Do Crystal Palace ao Palácio de Cristal portuense

Em meados do século XIX vivia-se por toda a Europa um furor de desenvolvimento industrial e tecnológico. Em 1851, na capital da próspera Inglaterra, abria as portas a Exposição Universal. Para acolher o importante certame, nos jardins do Hyde Park foi erguido um grandioso edifício de vidro e ferro, o Crystal Palace. De linhas arrojadas e inéditas, o edifício fora concebido por Joseph Paxton, um engenhoso construtor de estufas, e edificado no tempo record de seis meses. Com 70 mil metros quadrados de área coberta, o edifício foi o primeiro exemplo de prefabricação total. Findo o objetivo para o qual foi construído, o Crystal Palace foi vendido e pôde ser desmontado peça por peça e reconstruído noutro local.

Crystal Palace, 1854 [Philip Henry Delamotte | Wikimedia Commons]

De entre os milhares de visitantes que, de todo o mundo, acorreram à exposição de 1851 encontravam-se alguns portuenses, na mente dos quais começou a germinar o sonho de um dia poder realizar algo de semelhante em Portugal. No entanto, à época, as finanças nacionais estavam depauperadas, a agricultura tradicional imperava e a indústria era insipiente.

Apesar do enquadramento desfavorável, em 1854 é fundada no Porto a Sociedade Agrícola que, três anos depois, organiza uma exposição, precisamente no campo da Torre da Marca, então o local onde se iniciavam os subúrbios semirrurais do Porto. Nesse mesmo ano, também a Associação Industrial Portuense (hoje chamada Associação Empresarial de Portugal, AEP) organizava uma exposição no Asilo de Mendicidade, nas Fontainhas. Em 1861, a mesma associação levou a cabo a Primeira Exposição Industrial Portuguesa, desta feita no Palácio da Bolsa, ainda em construção.

Perante o estímulo que estes certames provocaram na economia da cidade e da região e o interesse que despertaram no grande público, foi criada a Sociedade do Palácio de Cristal Portuense, com o objetivo de "construir um palácio destinado a exposições agrícolas, industriais e artísticas". Tal edifício seria erguido no campo da Torre da Marca.

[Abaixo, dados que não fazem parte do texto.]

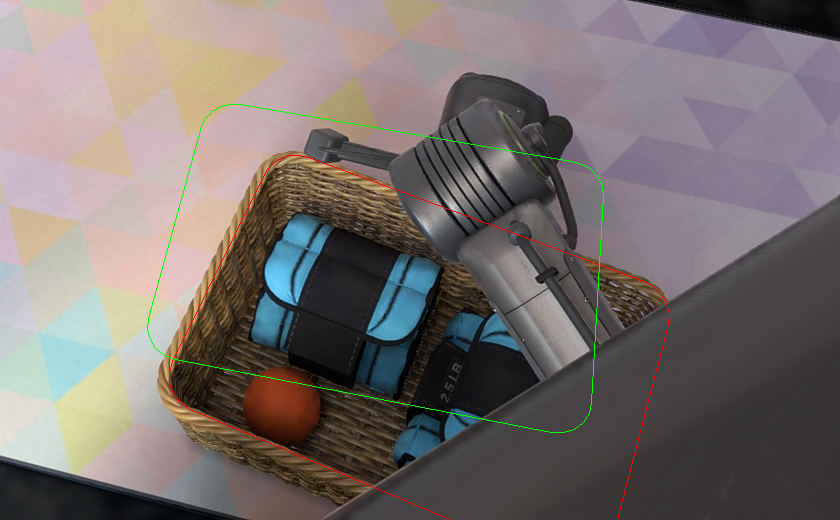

O projeto do palácio ficou a cargo do arquiteto inglês Thomas Dillen Jones, tendo por modelo o Crystal Palace londrino. No entanto, houve que fazer cedências ao gosto portuense. Aos espaços abertos de colunas e abóbodas de ferro e vidro foi justaposta uma ampla fachada granítica com dois monumentais torreões, fazendo jus à preferência da burguesia portuense por esta pedra, tão típica da cidade e da região. Esta customização, digamos assim, teve o grande inconveniente de fixar o palácio ao local onde foi construído. Ao contrário do original londrino, o pavilhão portuense perdeu a capacidade de poder ser facilmente desmontado e erguido noutro local, caso tal viesse a ser necessário.

Construção do Palácio de Cristal, 1861-1865 [Porto Desaparecido]

O edifício do Palácio de Cristal portuense, com as suas três naves, totalizava uma área coberta de 7.900 metros quadrados. Com uma largura total de quarenta metros, a nave central tinha uma abóboda em vidro com dezanove metros de altura e 107 de profundidade. De menor volume, as naves laterais ficavam-se pelos 8,3 metros de largura e 94 de comprimento. Na fachada, a inscrição “Progredior” anunciava os novos tempos de progresso que o Palácio de Cristal encarnava.

Fachada do Palácio de Cristal [Aurélio da Paz dos Reis | Porto Desaparecido]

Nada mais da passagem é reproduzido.